Mais c’est avec l’élégie romaine que cette forme va se spécialiser dans le domaine amoureux.

L’élégie romaine

Bien qu’à ses débuts, la structure métrique de l’élégie ne soit pas réservée à l’expression de la tristesse amoureuse, les poètes romains vont rendre plus humaines les émotions des héros mythiques, le personnage de l’amant permettant une identification personnelle. L’élégie est alors associée au thème de la passion amoureuse. S’il y a tristesse, dit Ovide, ça n’est pas du fait de l’essence de l’élégie, mais parce que l’amour le plus souvent donne naissance à des sentiments malheureux.

L’élégie est l’occasion de donner naissance à une posture particulière de leurs auteurs : leur vision de l’amour s’accompagne d’une vision de la société, et de la position du poète, souvent en marge. L’amour élégiaque se place en marge des lois et de la convenance, particulièrement à l’époque augustiniène qui tente de revenir à un “nouvel ordre moral”. Les élégiaques n’ont pas toujours bonne réputation, d’autant plus qu’ils jouent avec l’autobiographie (même s’il ne faut pas voir dans les élégies un récit autobiographique, le ‘’je’’ n’est que conventionnel), peu apréciée à Rome. Avant d’être un genre littéraire, l’élégie romaine est donc un style, une façon de vivre, de penser et d’être, qui fait émerger un point de vue individuel.

C’est le poète grec Parthénios, arrivé à Rome comme esclave en 73 av. J.-C., qui importa le genre élégiaque. Catulle bientôt pris la relève, tout en donnant une orientation romaine à l’ ‘’elegia’’.

Catulle

Il publie un recueil de poèmes en partie de métrique élégiaque; l’inspiration érotique très nettement présente donne une première orientation à l’amour élégiaque. Seuls les poèmes 65 à 116 sont composés en distiques élégiaques. La thématique de la passion prend deux formes : la figure d’Ariane abandonnée par Thésée (poème 64), et les amours de Catulle et de Lesbie.
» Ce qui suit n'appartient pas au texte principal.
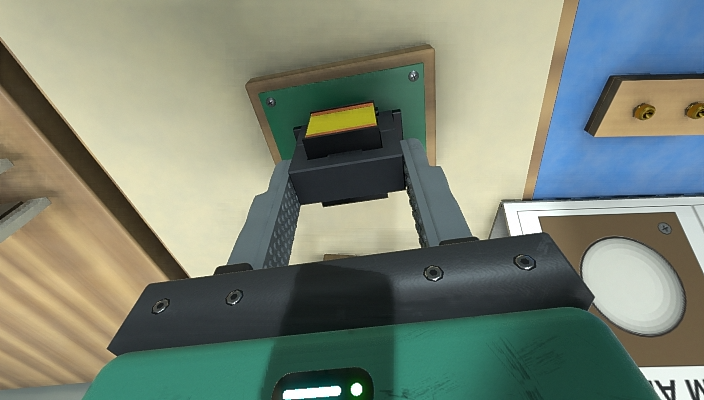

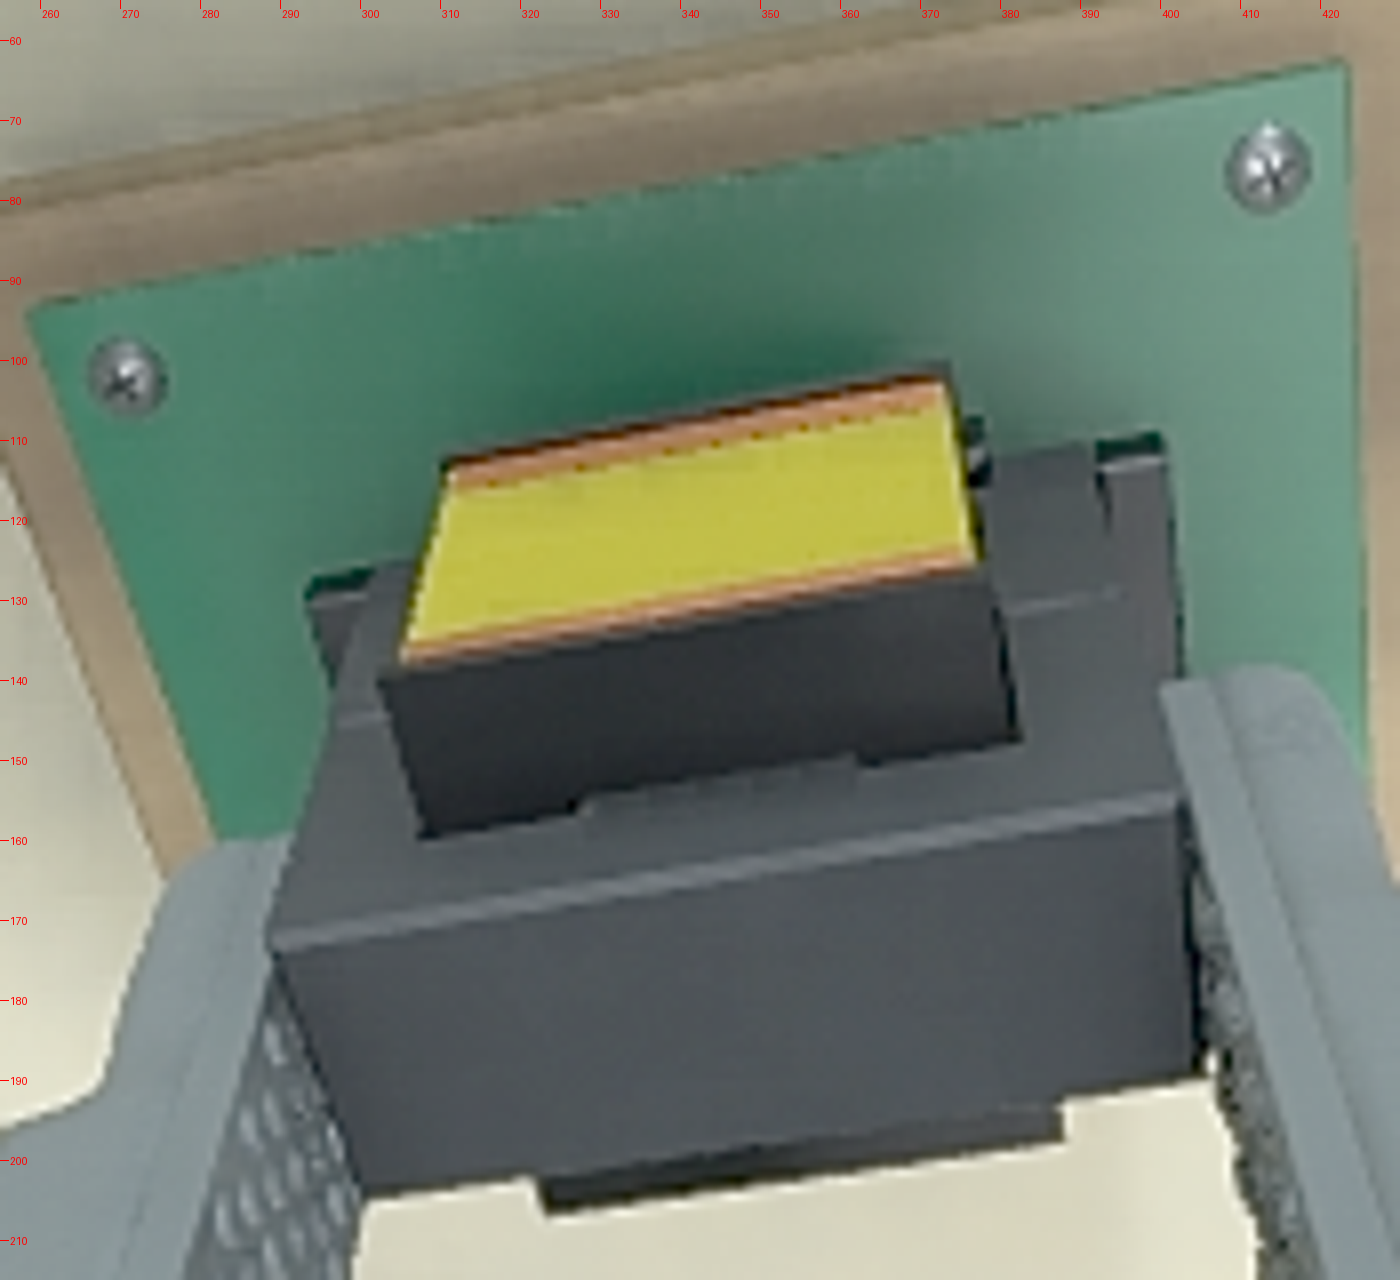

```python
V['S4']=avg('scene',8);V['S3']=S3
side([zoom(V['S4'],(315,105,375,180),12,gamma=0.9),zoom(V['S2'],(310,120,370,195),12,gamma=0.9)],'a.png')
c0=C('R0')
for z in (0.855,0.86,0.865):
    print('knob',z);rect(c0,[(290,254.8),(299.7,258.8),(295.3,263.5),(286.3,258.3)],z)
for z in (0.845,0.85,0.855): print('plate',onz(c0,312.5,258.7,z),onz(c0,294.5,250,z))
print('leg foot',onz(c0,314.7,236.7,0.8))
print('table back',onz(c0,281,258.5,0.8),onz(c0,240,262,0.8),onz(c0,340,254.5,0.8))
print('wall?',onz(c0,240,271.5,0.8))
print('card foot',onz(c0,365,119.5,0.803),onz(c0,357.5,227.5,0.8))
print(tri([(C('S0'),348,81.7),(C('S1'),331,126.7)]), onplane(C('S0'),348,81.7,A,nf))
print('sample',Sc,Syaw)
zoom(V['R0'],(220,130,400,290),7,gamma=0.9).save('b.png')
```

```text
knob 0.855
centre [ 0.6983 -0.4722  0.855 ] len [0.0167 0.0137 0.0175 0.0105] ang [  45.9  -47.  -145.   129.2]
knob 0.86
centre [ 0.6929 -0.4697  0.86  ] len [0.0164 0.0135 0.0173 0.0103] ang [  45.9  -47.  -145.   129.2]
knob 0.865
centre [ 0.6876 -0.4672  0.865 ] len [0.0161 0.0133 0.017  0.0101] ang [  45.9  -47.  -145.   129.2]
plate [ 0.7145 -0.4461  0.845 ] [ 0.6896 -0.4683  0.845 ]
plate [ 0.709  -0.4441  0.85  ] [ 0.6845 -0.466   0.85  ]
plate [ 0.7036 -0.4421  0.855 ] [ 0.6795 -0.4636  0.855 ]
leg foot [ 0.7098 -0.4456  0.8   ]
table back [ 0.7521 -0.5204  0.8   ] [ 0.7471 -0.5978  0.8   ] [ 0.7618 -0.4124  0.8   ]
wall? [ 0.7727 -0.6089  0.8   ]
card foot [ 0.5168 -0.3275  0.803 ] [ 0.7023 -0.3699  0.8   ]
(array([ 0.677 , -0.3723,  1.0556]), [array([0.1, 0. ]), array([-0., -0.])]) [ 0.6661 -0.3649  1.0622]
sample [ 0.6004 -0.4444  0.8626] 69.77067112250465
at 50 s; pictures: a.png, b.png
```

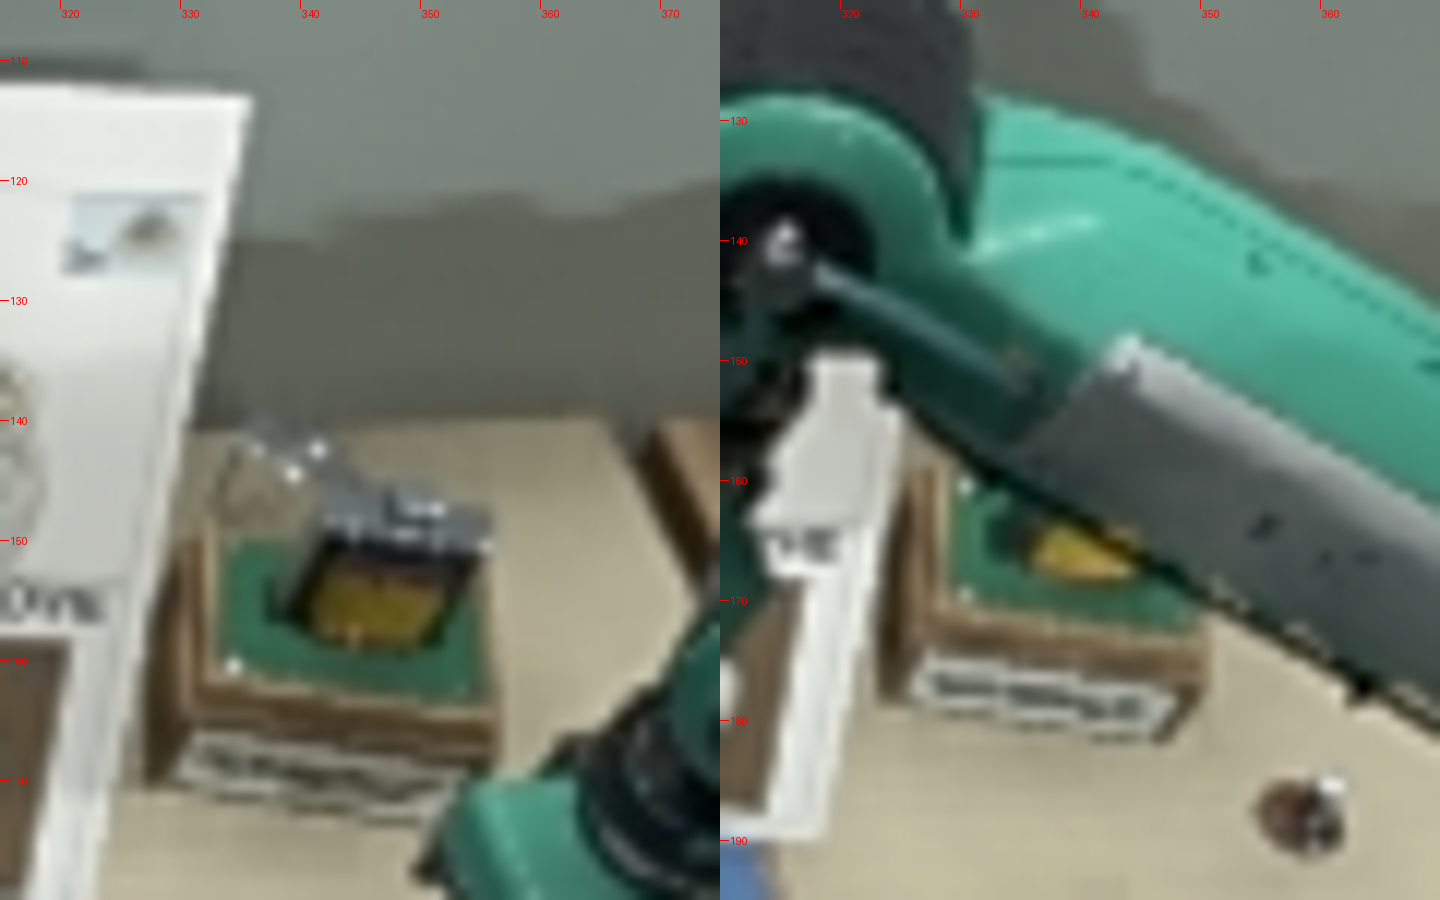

La dimension fictionnelle de cette évocation d’expériences personnelles est très importante, le poète jouant avec cette confusion entre l’auteur et le narrateur. Il s’agit d’un récit s’appuyant sur de nombreux lieux communs (tel que la porte close qui fait obstacle à l’amant), et non de la narration d’événements vécus. La question de la sincérité ne se pose pas au sens moderne. Cependant, on voit bien la naissance d’un ‘’je’’ auteur et acteur du texte littéraire, et Catulle est le premier auteur latin à exposer publiquement son amour pour une femme. Cette prise de position est provocatrice, et perçue comme blâmable par ses contemporains. En effet, la passion éprouvée pour une femme est dégrandante, puisqu’elle fait de l’homme un esclave, ‘’servus’’ et de la femme une ‘’domina’’ – thème sur lequel Ovide reviendra. De plus, l’homme amoureux d’une femme est un personnage typique et ridicule des comédies de Plaute. Catulle insiste sur le désaroi amoureux, sur l’alternance de bonheur et de désespoir, sur la difficulté de la fidélité. L’amour est perçue comme une douleur, et au poème 76 il en vient à prier les dieux de l’en délivrer.

Catulle reste très inspiré par les modèles grecs, qu’il traduit, adapte et imite – à une époque où le concepte de plagiat n’existe pas, et où imiter un écrivain est lui rendre hommage. Il assure la transition entre l’élégie hellénistique et l’élégie romaine.

Tibulle

Lygdamus

Sulpicia

Properce

Ovide

L’élégie à la renaissance

Postérité

Ce genre connu dans l'Antiquité se perpétue à toutes les époques de la poésie française, et comme exemple d'élégie romantique on peut citer un poème de Marceline Desbordes-Valmore Les séparés (Poésies, 1820), dans lequel cette poètesse qui a fait du ton élégiaque son mode d'écriture poétique de prédilection mêle les deux genres d'élégies en associant la souffrance d'amour due à un abandon et la douleur due à un deuil.